Jeremy, perhaps because we just heard from your former boss, I`d like to begin with you.  Have we just entered another new period?  We had the scene today of the President being asked on camera if he was working for the other team.

JEREMY BASH, FMR. CIA CHIEF OF STAFF:  It`s unprecedented, Brian, a word we`ve used often here over the last two years.  But what has really struck me as I thought about it over the weekend is that in the realm of a criminal investigation, there`s a beginning, middle and an end.  A threshold, do we open an investigation?  A middle, the investigation.  And an end, do we charge or not?

But with the counterintelligence investigation, the beginning is the threshold question.  The middle is the investigation.  The end, there is no end of a counterintelligence investigation.  Save for the idea that you have a policy respond.  By whom?  By the commander in chief.  What do we do as a democracy, what do we do under our constitutional system?  If the subject to the counterintelligence investigation, the counterintelligence threat, himself, is the commander in chief.  We have no playbook for this.

WILLIAMS:  Cynthia, again, to the evidence we see in plain sight, what we hear from the President, what he says on Twitter, does it all -- when he calls former FBI officials dirty cops, does it all go into the hopper that Mueller is presiding over?

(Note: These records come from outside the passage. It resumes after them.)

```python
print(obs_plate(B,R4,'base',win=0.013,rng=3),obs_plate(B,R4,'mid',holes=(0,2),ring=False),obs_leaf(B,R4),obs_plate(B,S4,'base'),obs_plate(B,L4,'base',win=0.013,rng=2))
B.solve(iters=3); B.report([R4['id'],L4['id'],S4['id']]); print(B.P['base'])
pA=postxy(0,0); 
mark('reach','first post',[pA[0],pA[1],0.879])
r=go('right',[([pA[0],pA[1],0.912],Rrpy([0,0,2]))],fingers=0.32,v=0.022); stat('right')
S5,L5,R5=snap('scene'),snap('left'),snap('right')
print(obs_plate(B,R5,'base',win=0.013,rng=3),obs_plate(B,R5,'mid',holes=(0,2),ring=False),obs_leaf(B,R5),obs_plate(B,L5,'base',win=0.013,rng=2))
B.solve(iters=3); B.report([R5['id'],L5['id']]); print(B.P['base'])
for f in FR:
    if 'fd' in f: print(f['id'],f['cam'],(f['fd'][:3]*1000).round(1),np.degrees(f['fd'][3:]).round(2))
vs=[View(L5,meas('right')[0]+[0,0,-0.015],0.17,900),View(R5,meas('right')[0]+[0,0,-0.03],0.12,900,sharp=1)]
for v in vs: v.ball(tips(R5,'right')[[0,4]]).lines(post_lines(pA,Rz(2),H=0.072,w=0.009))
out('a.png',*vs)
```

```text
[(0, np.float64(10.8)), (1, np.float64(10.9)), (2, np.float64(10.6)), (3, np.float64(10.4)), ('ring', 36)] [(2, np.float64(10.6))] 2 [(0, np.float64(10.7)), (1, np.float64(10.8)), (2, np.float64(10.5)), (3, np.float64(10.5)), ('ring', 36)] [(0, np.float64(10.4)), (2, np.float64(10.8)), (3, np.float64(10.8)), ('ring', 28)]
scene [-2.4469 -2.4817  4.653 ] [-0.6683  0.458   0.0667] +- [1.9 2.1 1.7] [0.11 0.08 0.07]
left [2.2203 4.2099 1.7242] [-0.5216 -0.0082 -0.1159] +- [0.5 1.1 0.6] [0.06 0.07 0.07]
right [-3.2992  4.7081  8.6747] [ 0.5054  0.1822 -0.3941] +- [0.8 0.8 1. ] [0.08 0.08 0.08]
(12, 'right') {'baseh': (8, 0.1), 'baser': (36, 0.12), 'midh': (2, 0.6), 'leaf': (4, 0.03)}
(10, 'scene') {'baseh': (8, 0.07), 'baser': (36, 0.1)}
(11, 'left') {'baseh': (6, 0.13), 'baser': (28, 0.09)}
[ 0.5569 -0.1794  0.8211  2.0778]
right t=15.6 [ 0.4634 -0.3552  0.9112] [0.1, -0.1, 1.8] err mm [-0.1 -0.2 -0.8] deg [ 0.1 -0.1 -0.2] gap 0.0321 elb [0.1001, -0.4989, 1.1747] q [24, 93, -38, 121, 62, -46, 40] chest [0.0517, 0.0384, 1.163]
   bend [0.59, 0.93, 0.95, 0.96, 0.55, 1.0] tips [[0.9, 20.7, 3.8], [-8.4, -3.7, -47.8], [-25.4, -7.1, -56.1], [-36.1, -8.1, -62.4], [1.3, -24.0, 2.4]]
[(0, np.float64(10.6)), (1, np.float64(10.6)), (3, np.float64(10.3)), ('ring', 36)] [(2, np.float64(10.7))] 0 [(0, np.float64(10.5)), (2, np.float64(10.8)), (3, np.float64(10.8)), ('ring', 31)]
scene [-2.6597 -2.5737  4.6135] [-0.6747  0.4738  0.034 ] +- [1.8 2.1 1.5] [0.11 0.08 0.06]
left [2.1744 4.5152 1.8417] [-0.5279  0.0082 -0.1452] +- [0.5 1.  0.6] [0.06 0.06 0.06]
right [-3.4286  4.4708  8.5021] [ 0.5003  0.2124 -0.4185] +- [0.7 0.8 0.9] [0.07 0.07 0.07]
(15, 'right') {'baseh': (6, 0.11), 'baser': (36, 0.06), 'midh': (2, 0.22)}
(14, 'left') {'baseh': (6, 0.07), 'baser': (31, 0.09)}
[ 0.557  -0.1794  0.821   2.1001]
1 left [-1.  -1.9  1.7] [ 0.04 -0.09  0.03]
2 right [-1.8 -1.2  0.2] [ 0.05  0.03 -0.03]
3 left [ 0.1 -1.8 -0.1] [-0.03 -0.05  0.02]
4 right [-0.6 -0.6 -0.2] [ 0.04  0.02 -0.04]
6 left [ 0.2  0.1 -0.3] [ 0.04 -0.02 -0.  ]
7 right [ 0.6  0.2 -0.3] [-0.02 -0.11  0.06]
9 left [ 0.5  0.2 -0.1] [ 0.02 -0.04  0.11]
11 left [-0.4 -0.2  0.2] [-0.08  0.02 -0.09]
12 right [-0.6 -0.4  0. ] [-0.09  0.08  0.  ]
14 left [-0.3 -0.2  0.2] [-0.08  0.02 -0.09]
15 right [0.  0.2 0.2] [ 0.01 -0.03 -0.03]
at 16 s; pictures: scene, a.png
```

CYNTHIA ALKSNE, FMR. FEDERAL PROSECUTOR:  Sure.  It goes in.  It may go in to look in to the obstruction when he threatens Cohen`s family essentially which is what he also did this weekend as father-in-law.  All of that goes into the hopper as we look to see -- in which investigation is he going to be charged.

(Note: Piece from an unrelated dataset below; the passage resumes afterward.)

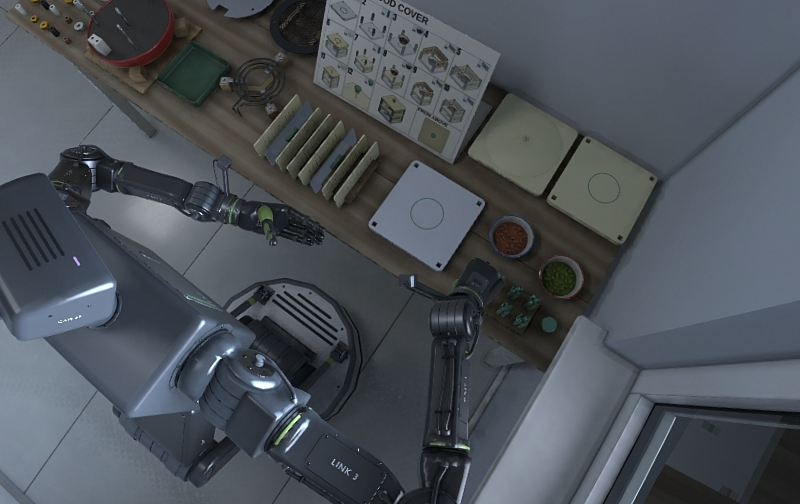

I mean at some point, the Southern District of New York has to be charged and at some point we`re going to have to look at this Russia investigation, the obstruction and the collusion and the compromising behavior and his foreign policy behavior which is bizarre, makes no sense.  At some point, we`d all have to come together with Mueller and the American people have to find out about it.

I used to be pretty comfortable of the weight but I`m not anymore because I think it`s such a threat to our country.  People need to be able to trust their government.  We really do need to get this sooner rather than later.

WILLIAMS:  Robert Costa, Greg Miller, with your newspaper wrote about the story of the President taking steps to conceal his communications one-on- one with Putin.  Earlier on this network today, he talked about what led him down that path.  We`ll listen to that, talk about it on the other side.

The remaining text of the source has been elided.